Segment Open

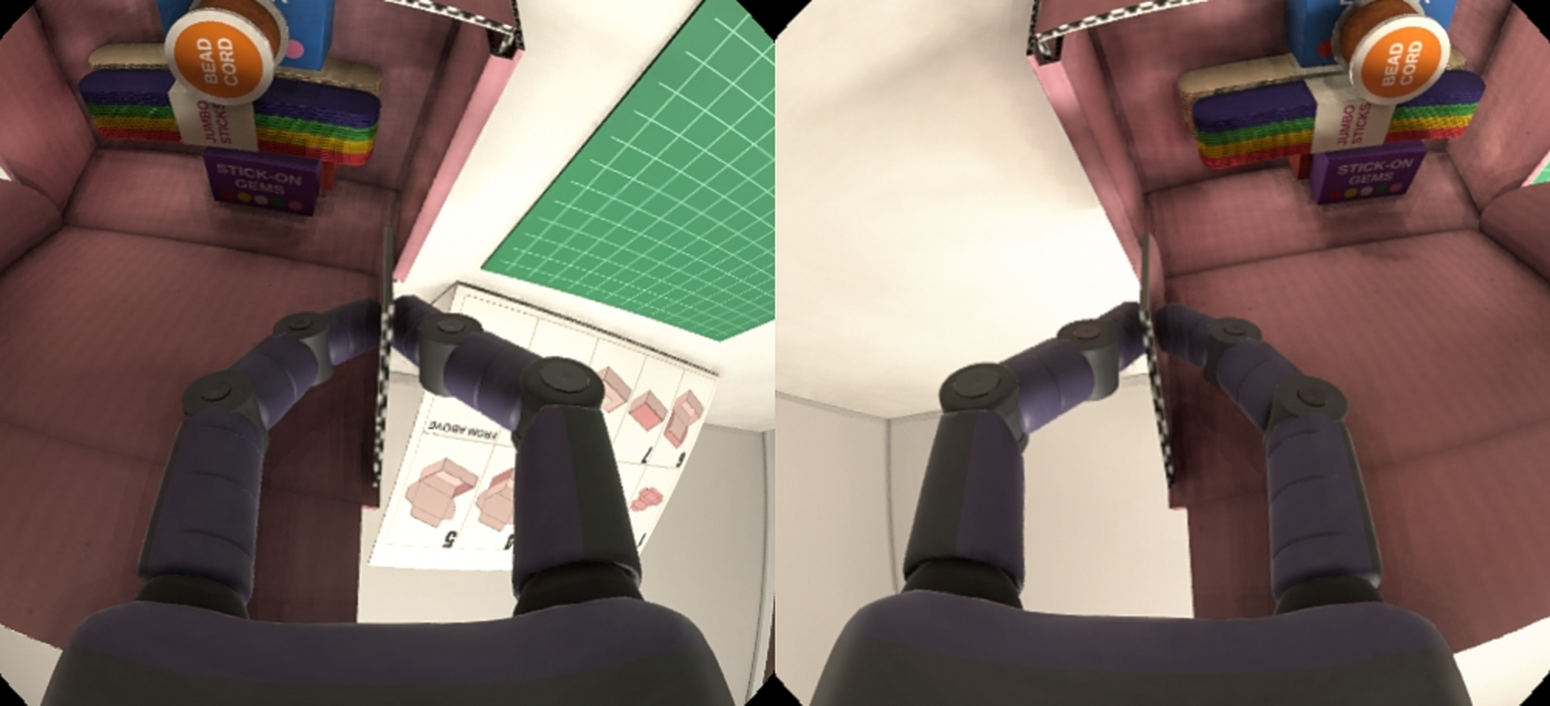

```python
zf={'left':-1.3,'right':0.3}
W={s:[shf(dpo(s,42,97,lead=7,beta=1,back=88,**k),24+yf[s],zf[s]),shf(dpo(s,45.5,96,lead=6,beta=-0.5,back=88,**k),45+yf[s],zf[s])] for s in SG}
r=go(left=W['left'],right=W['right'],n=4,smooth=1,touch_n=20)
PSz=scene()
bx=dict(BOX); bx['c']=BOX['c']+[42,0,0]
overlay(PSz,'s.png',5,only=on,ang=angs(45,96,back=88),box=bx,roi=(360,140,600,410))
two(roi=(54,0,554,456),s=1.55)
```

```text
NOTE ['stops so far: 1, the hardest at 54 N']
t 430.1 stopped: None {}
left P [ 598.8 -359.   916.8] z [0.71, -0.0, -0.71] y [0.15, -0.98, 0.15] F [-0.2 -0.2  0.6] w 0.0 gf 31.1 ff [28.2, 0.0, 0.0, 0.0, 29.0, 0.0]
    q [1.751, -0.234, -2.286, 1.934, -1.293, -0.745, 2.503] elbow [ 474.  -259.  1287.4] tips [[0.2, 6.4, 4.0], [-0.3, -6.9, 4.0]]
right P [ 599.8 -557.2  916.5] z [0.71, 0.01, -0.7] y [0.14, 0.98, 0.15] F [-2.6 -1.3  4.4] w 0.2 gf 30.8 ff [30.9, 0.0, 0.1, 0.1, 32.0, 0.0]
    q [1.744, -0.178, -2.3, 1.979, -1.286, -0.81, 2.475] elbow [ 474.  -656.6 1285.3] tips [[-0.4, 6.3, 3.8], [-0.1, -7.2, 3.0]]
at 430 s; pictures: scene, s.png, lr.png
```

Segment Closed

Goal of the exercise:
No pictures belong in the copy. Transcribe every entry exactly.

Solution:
```python
zf={'left':-1.3,'right':0.3}
W={s:[shf(dpo(s,42,97,lead=7,beta=1,back=88,**k),24+yf[s],zf[s]),shf(dpo(s,45.5,96,lead=6,beta=-0.5,back=88,**k),45+yf[s],zf[s])] for s in SG}
r=go(left=W['left'],right=W['right'],n=4,smooth=1,touch_n=20)
PSz=scene()
bx=dict(BOX); bx['c']=BOX['c']+[42,0,0]
overlay(PSz,'s.png',5,only=on,ang=angs(45,96,back=88),box=bx,roi=(360,140,600,410))
two(roi=(54,0,554,456),s=1.55)
```

```text
NOTE ['stops so far: 1, the hardest at 54 N']
t 430.1 stopped: None {}
left P [ 598.8 -359.   916.8] z [0.71, -0.0, -0.71] y [0.15, -0.98, 0.15] F [-0.2 -0.2  0.6] w 0.0 gf 31.1 ff [28.2, 0.0, 0.0, 0.0, 29.0, 0.0]
    q [1.751, -0.234, -2.286, 1.934, -1.293, -0.745, 2.503] elbow [ 474.  -259.  1287.4] tips [[0.2, 6.4, 4.0], [-0.3, -6.9, 4.0]]
right P [ 599.8 -557.2  916.5] z [0.71, 0.01, -0.7] y [0.14, 0.98, 0.15] F [-2.6 -1.3  4.4] w 0.2 gf 30.8 ff [30.9, 0.0, 0.1, 0.1, 32.0, 0.0]
    q [1.744, -0.178, -2.3, 1.979, -1.286, -0.81, 2.475] elbow [ 474.  -656.6 1285.3] tips [[-0.4, 6.3, 3.8], [-0.1, -7.2, 3.0]]
at 430 s; pictures: scene, s.png, lr.png
```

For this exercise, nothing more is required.